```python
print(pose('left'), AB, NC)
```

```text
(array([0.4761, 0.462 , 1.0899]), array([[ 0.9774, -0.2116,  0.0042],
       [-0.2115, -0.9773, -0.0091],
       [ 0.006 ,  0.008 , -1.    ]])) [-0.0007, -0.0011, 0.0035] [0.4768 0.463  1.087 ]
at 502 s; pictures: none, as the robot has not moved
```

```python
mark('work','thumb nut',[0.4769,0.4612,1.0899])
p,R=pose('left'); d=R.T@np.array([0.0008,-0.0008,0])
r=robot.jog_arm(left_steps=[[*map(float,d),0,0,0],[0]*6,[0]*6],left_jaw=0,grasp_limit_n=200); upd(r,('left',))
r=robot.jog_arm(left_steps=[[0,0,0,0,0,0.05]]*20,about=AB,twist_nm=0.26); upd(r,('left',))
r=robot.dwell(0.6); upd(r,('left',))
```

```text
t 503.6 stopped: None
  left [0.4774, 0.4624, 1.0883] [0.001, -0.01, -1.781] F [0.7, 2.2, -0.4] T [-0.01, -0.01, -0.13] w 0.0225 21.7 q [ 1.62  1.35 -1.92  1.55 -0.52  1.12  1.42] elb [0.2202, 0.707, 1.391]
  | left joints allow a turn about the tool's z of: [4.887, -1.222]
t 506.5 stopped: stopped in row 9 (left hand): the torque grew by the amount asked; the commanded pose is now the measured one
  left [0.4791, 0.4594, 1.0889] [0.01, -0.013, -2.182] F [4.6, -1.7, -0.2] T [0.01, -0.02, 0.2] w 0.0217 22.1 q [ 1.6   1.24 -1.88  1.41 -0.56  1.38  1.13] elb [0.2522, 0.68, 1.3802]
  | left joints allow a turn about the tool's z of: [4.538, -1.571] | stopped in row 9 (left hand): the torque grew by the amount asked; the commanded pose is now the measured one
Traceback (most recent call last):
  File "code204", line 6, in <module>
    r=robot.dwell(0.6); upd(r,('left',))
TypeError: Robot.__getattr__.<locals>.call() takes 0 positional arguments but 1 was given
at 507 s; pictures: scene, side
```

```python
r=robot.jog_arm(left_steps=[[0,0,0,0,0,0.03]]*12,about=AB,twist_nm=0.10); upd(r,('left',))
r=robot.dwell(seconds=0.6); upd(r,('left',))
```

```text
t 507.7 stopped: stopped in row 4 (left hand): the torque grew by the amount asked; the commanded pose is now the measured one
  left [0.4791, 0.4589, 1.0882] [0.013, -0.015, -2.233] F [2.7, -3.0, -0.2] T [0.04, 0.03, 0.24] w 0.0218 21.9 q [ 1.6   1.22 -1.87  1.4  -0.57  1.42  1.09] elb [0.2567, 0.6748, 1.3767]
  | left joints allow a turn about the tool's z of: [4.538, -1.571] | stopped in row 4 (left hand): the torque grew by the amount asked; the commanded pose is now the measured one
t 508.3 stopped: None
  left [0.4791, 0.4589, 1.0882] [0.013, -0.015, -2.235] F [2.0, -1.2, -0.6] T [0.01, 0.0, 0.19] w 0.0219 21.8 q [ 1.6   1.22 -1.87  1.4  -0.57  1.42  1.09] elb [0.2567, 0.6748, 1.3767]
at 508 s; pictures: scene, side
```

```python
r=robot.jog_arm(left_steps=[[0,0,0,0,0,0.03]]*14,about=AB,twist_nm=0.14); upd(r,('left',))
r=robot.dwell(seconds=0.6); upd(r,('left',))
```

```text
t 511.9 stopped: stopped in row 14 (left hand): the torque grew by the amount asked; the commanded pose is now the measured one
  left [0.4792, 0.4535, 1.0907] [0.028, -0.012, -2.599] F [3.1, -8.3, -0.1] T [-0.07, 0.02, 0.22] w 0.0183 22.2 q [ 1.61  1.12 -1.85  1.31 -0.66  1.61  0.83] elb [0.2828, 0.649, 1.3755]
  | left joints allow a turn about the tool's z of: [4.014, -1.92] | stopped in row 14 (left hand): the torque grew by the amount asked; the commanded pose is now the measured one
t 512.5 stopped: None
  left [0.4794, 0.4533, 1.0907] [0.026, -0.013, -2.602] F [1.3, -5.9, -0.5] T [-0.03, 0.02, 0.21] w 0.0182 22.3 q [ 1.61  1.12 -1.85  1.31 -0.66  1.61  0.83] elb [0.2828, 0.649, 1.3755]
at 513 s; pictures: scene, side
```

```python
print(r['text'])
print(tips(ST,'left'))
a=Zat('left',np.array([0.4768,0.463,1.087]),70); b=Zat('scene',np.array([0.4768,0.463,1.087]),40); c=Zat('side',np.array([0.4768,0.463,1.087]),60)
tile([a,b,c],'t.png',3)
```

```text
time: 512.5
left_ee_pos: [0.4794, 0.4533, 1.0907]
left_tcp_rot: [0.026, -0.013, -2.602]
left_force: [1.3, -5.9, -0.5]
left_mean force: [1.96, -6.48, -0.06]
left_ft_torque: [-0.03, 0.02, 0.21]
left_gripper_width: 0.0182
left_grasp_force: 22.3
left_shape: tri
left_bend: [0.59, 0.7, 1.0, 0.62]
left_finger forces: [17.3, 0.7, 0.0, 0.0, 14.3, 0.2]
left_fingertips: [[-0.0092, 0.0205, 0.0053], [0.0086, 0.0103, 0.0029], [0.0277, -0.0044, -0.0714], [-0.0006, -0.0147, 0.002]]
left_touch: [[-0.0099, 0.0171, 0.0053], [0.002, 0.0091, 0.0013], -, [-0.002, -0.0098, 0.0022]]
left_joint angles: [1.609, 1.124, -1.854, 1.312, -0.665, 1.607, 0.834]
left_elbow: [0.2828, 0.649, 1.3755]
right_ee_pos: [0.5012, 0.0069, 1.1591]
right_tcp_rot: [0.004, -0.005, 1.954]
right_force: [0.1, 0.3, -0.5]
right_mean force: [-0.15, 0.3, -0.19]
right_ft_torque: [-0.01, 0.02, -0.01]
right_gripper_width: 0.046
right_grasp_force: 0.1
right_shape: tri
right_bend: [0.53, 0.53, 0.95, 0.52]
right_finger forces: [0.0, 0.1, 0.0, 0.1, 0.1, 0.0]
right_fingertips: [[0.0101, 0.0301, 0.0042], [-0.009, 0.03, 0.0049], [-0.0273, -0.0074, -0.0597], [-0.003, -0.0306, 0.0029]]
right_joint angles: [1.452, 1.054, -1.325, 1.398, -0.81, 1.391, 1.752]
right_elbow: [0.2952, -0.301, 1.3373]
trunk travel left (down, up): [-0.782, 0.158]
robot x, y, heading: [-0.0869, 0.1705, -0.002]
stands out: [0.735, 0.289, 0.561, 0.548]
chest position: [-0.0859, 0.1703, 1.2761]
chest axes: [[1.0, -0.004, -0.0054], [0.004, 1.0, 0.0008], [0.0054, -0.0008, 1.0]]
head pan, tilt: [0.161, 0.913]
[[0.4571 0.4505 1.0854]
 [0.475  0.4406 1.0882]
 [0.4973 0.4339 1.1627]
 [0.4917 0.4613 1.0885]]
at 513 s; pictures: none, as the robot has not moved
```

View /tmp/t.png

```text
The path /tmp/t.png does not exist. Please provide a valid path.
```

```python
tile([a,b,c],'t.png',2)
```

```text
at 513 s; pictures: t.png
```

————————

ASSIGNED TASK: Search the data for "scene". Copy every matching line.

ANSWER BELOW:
at 507 s; pictures: scene, side
at 508 s; pictures: scene, side
at 513 s; pictures: scene, side
a=Zat('left',np.array([0.4768,0.463,1.087]),70); b=Zat('scene',np.array([0.4768,0.463,1.087]),40); c=Zat('side',np.array([0.4768,0.463,1.087]),60)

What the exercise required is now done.